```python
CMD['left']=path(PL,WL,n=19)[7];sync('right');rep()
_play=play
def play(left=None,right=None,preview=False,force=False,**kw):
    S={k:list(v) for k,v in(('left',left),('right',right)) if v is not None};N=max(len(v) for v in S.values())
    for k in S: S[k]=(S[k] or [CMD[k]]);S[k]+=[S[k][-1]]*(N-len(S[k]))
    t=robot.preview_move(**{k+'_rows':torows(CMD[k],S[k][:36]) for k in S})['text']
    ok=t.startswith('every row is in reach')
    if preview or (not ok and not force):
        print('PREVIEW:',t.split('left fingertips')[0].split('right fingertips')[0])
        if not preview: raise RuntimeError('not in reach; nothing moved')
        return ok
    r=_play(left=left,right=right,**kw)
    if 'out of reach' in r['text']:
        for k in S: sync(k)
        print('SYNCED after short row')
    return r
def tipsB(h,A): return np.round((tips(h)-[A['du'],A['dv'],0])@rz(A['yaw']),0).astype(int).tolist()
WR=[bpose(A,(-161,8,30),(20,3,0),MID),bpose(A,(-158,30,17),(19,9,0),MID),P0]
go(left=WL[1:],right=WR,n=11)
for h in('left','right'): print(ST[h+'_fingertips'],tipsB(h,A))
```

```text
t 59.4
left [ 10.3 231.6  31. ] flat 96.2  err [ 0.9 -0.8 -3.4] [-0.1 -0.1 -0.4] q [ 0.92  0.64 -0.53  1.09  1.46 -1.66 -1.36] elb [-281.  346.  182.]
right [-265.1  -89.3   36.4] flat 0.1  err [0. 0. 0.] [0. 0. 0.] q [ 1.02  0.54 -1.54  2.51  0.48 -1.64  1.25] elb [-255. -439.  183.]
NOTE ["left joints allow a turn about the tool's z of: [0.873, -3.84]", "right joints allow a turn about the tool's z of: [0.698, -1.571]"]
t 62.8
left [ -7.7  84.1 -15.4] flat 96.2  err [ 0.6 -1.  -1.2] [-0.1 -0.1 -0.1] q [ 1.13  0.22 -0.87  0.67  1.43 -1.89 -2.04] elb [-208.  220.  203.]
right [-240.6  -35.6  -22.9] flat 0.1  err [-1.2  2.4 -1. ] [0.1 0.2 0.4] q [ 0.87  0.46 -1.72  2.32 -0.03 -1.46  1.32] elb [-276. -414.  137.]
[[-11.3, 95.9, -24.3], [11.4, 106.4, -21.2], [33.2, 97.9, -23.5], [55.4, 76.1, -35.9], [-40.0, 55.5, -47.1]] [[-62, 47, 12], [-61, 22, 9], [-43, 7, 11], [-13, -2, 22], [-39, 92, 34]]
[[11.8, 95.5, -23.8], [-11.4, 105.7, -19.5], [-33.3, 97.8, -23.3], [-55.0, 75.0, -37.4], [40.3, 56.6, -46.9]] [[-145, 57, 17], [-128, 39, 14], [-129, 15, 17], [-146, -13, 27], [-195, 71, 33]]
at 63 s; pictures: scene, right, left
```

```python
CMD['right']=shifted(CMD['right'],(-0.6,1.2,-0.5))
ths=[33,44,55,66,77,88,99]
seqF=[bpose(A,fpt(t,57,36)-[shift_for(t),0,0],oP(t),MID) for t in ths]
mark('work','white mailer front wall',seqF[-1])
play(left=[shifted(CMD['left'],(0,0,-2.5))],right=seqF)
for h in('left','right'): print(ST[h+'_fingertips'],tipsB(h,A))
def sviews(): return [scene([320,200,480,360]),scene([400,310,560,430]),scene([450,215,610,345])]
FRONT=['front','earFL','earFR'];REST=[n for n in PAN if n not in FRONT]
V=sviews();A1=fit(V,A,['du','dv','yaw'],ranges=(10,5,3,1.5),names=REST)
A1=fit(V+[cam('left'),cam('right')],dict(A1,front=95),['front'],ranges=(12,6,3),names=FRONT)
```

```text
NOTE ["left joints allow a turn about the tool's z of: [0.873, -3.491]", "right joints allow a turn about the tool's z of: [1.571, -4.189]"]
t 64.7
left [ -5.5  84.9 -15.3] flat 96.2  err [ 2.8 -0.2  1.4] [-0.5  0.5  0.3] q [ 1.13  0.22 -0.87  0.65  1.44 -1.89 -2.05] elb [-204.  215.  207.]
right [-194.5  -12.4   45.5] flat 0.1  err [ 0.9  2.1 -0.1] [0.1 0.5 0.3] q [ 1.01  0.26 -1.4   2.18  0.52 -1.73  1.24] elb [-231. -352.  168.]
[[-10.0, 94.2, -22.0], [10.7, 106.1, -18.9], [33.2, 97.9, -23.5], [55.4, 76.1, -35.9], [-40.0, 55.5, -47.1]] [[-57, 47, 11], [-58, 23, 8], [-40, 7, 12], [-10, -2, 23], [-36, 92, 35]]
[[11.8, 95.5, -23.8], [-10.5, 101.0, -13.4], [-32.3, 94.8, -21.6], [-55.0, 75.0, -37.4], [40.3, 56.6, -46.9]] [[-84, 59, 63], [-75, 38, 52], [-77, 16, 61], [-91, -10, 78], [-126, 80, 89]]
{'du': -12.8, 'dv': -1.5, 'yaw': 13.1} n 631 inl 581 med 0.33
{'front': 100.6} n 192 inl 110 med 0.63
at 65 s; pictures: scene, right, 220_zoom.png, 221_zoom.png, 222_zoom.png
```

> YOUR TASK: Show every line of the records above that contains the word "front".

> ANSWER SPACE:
mark('work','white mailer front wall',seqF[-1])
FRONT=['front','earFL','earFR'];REST=[n for n in PAN if n not in FRONT]
A1=fit(V+[cam('left'),cam('right')],dict(A1,front=95),['front'],ranges=(12,6,3),names=FRONT)
{'front': 100.6} n 192 inl 110 med 0.63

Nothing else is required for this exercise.